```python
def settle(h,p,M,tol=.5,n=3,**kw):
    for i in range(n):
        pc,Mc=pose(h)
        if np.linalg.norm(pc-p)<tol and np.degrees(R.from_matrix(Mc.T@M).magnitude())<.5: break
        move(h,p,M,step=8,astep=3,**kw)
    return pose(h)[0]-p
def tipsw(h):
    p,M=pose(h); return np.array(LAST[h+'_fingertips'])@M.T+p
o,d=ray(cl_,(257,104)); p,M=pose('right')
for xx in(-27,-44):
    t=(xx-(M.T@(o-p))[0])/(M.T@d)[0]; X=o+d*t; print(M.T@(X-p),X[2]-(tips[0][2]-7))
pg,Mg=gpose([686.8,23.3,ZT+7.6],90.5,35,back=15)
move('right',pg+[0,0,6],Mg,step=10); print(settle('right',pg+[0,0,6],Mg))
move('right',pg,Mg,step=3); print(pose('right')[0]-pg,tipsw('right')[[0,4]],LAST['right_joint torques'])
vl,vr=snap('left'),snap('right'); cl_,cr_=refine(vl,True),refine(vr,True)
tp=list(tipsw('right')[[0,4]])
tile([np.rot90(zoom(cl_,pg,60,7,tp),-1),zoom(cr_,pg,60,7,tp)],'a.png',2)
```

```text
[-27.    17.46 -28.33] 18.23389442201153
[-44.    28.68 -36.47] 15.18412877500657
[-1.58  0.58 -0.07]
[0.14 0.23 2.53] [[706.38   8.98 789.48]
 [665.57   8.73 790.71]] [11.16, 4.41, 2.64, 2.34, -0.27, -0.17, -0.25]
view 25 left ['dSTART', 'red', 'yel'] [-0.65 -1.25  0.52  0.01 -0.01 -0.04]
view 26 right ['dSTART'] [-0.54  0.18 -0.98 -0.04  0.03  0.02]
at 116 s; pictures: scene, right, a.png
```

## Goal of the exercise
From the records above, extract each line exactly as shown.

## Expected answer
```python
def settle(h,p,M,tol=.5,n=3,**kw):
    for i in range(n):
        pc,Mc=pose(h)
        if np.linalg.norm(pc-p)<tol and np.degrees(R.from_matrix(Mc.T@M).magnitude())<.5: break
        move(h,p,M,step=8,astep=3,**kw)
    return pose(h)[0]-p
def tipsw(h):
    p,M=pose(h); return np.array(LAST[h+'_fingertips'])@M.T+p
o,d=ray(cl_,(257,104)); p,M=pose('right')
for xx in(-27,-44):
    t=(xx-(M.T@(o-p))[0])/(M.T@d)[0]; X=o+d*t; print(M.T@(X-p),X[2]-(tips[0][2]-7))
pg,Mg=gpose([686.8,23.3,ZT+7.6],90.5,35,back=15)
move('right',pg+[0,0,6],Mg,step=10); print(settle('right',pg+[0,0,6],Mg))
move('right',pg,Mg,step=3); print(pose('right')[0]-pg,tipsw('right')[[0,4]],LAST['right_joint torques'])
vl,vr=snap('left'),snap('right'); cl_,cr_=refine(vl,True),refine(vr,True)
tp=list(tipsw('right')[[0,4]])
tile([np.rot90(zoom(cl_,pg,60,7,tp),-1),zoom(cr_,pg,60,7,tp)],'a.png',2)
```

```text
[-27.    17.46 -28.33] 18.23389442201153
[-44.    28.68 -36.47] 15.18412877500657
[-1.58  0.58 -0.07]
[0.14 0.23 2.53] [[706.38   8.98 789.48]
 [665.57   8.73 790.71]] [11.16, 4.41, 2.64, 2.34, -0.27, -0.17, -0.25]
view 25 left ['dSTART', 'red', 'yel'] [-0.65 -1.25  0.52  0.01 -0.01 -0.04]
view 26 right ['dSTART'] [-0.54  0.18 -0.98 -0.04  0.03  0.02]
at 116 s; pictures: scene, right, a.png
```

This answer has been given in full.